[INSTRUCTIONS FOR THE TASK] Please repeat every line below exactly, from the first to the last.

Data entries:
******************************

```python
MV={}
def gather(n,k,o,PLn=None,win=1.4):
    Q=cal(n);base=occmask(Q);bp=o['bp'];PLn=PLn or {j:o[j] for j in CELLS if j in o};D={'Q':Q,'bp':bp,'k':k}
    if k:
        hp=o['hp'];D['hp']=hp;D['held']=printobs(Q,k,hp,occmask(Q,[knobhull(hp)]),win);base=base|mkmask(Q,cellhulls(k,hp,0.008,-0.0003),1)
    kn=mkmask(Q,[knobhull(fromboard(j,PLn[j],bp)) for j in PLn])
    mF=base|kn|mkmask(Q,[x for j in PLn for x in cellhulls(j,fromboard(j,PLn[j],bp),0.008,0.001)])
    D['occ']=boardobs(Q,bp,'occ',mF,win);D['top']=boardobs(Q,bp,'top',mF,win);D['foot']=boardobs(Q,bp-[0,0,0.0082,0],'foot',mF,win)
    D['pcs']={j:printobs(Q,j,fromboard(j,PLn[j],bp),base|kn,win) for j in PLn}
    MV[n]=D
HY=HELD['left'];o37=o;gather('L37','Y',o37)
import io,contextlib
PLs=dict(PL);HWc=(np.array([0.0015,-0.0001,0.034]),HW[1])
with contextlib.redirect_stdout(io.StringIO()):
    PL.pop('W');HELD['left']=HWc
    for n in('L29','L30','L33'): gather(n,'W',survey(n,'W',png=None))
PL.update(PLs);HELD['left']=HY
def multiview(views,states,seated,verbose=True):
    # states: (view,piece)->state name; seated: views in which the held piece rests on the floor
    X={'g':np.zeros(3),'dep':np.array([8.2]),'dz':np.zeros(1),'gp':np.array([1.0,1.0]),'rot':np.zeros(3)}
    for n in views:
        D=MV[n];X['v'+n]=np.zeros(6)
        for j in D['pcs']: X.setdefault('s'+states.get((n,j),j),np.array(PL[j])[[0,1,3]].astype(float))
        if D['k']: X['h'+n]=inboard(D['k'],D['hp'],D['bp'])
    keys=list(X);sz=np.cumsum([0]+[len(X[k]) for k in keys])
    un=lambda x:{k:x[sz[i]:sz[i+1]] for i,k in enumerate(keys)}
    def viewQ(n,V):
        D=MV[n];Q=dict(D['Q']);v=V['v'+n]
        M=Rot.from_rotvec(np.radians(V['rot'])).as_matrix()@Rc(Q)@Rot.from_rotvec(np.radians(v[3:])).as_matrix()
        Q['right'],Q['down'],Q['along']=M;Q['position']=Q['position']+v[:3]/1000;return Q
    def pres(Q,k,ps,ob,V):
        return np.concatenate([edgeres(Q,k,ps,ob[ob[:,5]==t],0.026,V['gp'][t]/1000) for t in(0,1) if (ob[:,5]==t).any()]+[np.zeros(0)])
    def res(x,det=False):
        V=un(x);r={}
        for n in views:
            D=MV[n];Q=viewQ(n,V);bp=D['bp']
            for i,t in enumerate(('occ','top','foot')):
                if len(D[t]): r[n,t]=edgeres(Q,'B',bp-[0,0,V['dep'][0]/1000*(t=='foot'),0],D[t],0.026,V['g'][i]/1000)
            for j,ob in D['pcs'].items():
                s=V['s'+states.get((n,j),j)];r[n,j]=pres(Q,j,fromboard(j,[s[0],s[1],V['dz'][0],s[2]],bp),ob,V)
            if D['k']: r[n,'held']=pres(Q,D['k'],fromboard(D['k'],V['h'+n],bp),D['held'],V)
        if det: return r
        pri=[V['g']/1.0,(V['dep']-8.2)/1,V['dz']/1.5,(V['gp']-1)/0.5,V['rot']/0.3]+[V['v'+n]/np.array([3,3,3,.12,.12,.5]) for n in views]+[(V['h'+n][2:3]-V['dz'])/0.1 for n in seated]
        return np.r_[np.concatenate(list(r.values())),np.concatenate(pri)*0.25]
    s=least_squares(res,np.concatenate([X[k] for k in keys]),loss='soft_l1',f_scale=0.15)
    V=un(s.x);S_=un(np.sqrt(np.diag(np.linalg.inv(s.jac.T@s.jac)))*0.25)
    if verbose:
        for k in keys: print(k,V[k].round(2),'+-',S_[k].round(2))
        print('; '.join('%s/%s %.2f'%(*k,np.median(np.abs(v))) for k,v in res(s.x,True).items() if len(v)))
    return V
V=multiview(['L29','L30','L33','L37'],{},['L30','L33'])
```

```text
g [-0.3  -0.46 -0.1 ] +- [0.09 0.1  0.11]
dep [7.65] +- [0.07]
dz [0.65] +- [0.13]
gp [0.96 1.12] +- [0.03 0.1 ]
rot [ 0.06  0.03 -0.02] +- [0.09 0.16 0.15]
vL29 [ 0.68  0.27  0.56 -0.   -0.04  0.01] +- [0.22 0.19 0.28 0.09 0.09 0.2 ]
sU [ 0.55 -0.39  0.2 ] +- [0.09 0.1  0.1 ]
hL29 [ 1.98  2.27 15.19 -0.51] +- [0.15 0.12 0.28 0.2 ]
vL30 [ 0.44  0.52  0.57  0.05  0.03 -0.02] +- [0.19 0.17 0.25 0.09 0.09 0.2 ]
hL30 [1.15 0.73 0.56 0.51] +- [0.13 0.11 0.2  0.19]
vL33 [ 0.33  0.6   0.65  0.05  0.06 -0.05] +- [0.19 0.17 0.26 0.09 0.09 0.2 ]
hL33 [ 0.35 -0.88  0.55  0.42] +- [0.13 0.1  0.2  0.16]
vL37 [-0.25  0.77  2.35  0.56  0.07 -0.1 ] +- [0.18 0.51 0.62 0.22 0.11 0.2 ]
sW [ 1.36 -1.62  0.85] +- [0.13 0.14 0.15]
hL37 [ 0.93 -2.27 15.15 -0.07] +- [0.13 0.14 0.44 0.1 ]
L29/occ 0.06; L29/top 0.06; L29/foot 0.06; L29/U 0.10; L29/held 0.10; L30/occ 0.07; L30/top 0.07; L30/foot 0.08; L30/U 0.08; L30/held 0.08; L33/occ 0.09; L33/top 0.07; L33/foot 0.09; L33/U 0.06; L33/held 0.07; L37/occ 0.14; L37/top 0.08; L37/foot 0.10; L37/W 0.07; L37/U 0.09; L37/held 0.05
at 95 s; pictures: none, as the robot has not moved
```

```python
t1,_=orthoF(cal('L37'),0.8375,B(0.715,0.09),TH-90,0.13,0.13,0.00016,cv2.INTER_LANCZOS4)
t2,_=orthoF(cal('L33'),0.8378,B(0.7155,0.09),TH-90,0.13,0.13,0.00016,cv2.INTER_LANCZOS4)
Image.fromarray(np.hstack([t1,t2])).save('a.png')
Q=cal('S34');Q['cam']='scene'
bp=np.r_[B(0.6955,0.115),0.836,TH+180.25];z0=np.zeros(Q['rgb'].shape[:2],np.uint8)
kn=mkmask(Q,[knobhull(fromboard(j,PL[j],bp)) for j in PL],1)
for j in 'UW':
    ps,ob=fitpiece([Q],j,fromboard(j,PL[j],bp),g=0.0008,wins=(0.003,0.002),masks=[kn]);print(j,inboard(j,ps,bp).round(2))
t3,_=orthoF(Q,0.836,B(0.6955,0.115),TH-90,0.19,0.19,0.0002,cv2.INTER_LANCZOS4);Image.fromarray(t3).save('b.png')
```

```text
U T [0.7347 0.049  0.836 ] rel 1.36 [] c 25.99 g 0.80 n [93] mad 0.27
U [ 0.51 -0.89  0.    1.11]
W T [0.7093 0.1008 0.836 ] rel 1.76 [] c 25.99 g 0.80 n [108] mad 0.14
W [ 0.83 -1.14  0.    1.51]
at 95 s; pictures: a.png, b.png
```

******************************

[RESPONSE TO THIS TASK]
```python
MV={}
def gather(n,k,o,PLn=None,win=1.4):
    Q=cal(n);base=occmask(Q);bp=o['bp'];PLn=PLn or {j:o[j] for j in CELLS if j in o};D={'Q':Q,'bp':bp,'k':k}
    if k:
        hp=o['hp'];D['hp']=hp;D['held']=printobs(Q,k,hp,occmask(Q,[knobhull(hp)]),win);base=base|mkmask(Q,cellhulls(k,hp,0.008,-0.0003),1)
    kn=mkmask(Q,[knobhull(fromboard(j,PLn[j],bp)) for j in PLn])
    mF=base|kn|mkmask(Q,[x for j in PLn for x in cellhulls(j,fromboard(j,PLn[j],bp),0.008,0.001)])
    D['occ']=boardobs(Q,bp,'occ',mF,win);D['top']=boardobs(Q,bp,'top',mF,win);D['foot']=boardobs(Q,bp-[0,0,0.0082,0],'foot',mF,win)
    D['pcs']={j:printobs(Q,j,fromboard(j,PLn[j],bp),base|kn,win) for j in PLn}
    MV[n]=D
HY=HELD['left'];o37=o;gather('L37','Y',o37)
import io,contextlib
PLs=dict(PL);HWc=(np.array([0.0015,-0.0001,0.034]),HW[1])
with contextlib.redirect_stdout(io.StringIO()):
    PL.pop('W');HELD['left']=HWc
    for n in('L29','L30','L33'): gather(n,'W',survey(n,'W',png=None))
PL.update(PLs);HELD['left']=HY
def multiview(views,states,seated,verbose=True):
    # states: (view,piece)->state name; seated: views in which the held piece rests on the floor
    X={'g':np.zeros(3),'dep':np.array([8.2]),'dz':np.zeros(1),'gp':np.array([1.0,1.0]),'rot':np.zeros(3)}
    for n in views:
        D=MV[n];X['v'+n]=np.zeros(6)
        for j in D['pcs']: X.setdefault('s'+states.get((n,j),j),np.array(PL[j])[[0,1,3]].astype(float))
        if D['k']: X['h'+n]=inboard(D['k'],D['hp'],D['bp'])
    keys=list(X);sz=np.cumsum([0]+[len(X[k]) for k in keys])
    un=lambda x:{k:x[sz[i]:sz[i+1]] for i,k in enumerate(keys)}
    def viewQ(n,V):
        D=MV[n];Q=dict(D['Q']);v=V['v'+n]
        M=Rot.from_rotvec(np.radians(V['rot'])).as_matrix()@Rc(Q)@Rot.from_rotvec(np.radians(v[3:])).as_matrix()
        Q['right'],Q['down'],Q['along']=M;Q['position']=Q['position']+v[:3]/1000;return Q
    def pres(Q,k,ps,ob,V):
        return np.concatenate([edgeres(Q,k,ps,ob[ob[:,5]==t],0.026,V['gp'][t]/1000) for t in(0,1) if (ob[:,5]==t).any()]+[np.zeros(0)])
    def res(x,det=False):
        V=un(x);r={}
        for n in views:
            D=MV[n];Q=viewQ(n,V);bp=D['bp']
            for i,t in enumerate(('occ','top','foot')):
                if len(D[t]): r[n,t]=edgeres(Q,'B',bp-[0,0,V['dep'][0]/1000*(t=='foot'),0],D[t],0.026,V['g'][i]/1000)
            for j,ob in D['pcs'].items():
                s=V['s'+states.get((n,j),j)];r[n,j]=pres(Q,j,fromboard(j,[s[0],s[1],V['dz'][0],s[2]],bp),ob,V)
            if D['k']: r[n,'held']=pres(Q,D['k'],fromboard(D['k'],V['h'+n],bp),D['held'],V)
        if det: return r
        pri=[V['g']/1.0,(V['dep']-8.2)/1,V['dz']/1.5,(V['gp']-1)/0.5,V['rot']/0.3]+[V['v'+n]/np.array([3,3,3,.12,.12,.5]) for n in views]+[(V['h'+n][2:3]-V['dz'])/0.1 for n in seated]
        return np.r_[np.concatenate(list(r.values())),np.concatenate(pri)*0.25]
    s=least_squares(res,np.concatenate([X[k] for k in keys]),loss='soft_l1',f_scale=0.15)
    V=un(s.x);S_=un(np.sqrt(np.diag(np.linalg.inv(s.jac.T@s.jac)))*0.25)
    if verbose:
        for k in keys: print(k,V[k].round(2),'+-',S_[k].round(2))
        print('; '.join('%s/%s %.2f'%(*k,np.median(np.abs(v))) for k,v in res(s.x,True).items() if len(v)))
    return V
V=multiview(['L29','L30','L33','L37'],{},['L30','L33'])
```

```text
g [-0.3  -0.46 -0.1 ] +- [0.09 0.1  0.11]
dep [7.65] +- [0.07]
dz [0.65] +- [0.13]
gp [0.96 1.12] +- [0.03 0.1 ]
rot [ 0.06  0.03 -0.02] +- [0.09 0.16 0.15]
vL29 [ 0.68  0.27  0.56 -0.   -0.04  0.01] +- [0.22 0.19 0.28 0.09 0.09 0.2 ]
sU [ 0.55 -0.39  0.2 ] +- [0.09 0.1  0.1 ]
hL29 [ 1.98  2.27 15.19 -0.51] +- [0.15 0.12 0.28 0.2 ]
vL30 [ 0.44  0.52  0.57  0.05  0.03 -0.02] +- [0.19 0.17 0.25 0.09 0.09 0.2 ]
hL30 [1.15 0.73 0.56 0.51] +- [0.13 0.11 0.2  0.19]
vL33 [ 0.33  0.6   0.65  0.05  0.06 -0.05] +- [0.19 0.17 0.26 0.09 0.09 0.2 ]
hL33 [ 0.35 -0.88  0.55  0.42] +- [0.13 0.1  0.2  0.16]
vL37 [-0.25  0.77  2.35  0.56  0.07 -0.1 ] +- [0.18 0.51 0.62 0.22 0.11 0.2 ]
sW [ 1.36 -1.62  0.85] +- [0.13 0.14 0.15]
hL37 [ 0.93 -2.27 15.15 -0.07] +- [0.13 0.14 0.44 0.1 ]
L29/occ 0.06; L29/top 0.06; L29/foot 0.06; L29/U 0.10; L29/held 0.10; L30/occ 0.07; L30/top 0.07; L30/foot 0.08; L30/U 0.08; L30/held 0.08; L33/occ 0.09; L33/top 0.07; L33/foot 0.09; L33/U 0.06; L33/held 0.07; L37/occ 0.14; L37/top 0.08; L37/foot 0.10; L37/W 0.07; L37/U 0.09; L37/held 0.05
at 95 s; pictures: none, as the robot has not moved
```

```python
t1,_=orthoF(cal('L37'),0.8375,B(0.715,0.09),TH-90,0.13,0.13,0.00016,cv2.INTER_LANCZOS4)
t2,_=orthoF(cal('L33'),0.8378,B(0.7155,0.09),TH-90,0.13,0.13,0.00016,cv2.INTER_LANCZOS4)
Image.fromarray(np.hstack([t1,t2])).save('a.png')
Q=cal('S34');Q['cam']='scene'
bp=np.r_[B(0.6955,0.115),0.836,TH+180.25];z0=np.zeros(Q['rgb'].shape[:2],np.uint8)
kn=mkmask(Q,[knobhull(fromboard(j,PL[j],bp)) for j in PL],1)
for j in 'UW':
    ps,ob=fitpiece([Q],j,fromboard(j,PL[j],bp),g=0.0008,wins=(0.003,0.002),masks=[kn]);print(j,inboard(j,ps,bp).round(2))
t3,_=orthoF(Q,0.836,B(0.6955,0.115),TH-90,0.19,0.19,0.0002,cv2.INTER_LANCZOS4);Image.fromarray(t3).save('b.png')
```

```text
U T [0.7347 0.049  0.836 ] rel 1.36 [] c 25.99 g 0.80 n [93] mad 0.27
U [ 0.51 -0.89  0.    1.11]
W T [0.7093 0.1008 0.836 ] rel 1.76 [] c 25.99 g 0.80 n [108] mad 0.14
W [ 0.83 -1.14  0.    1.51]
at 95 s; pictures: a.png, b.png
```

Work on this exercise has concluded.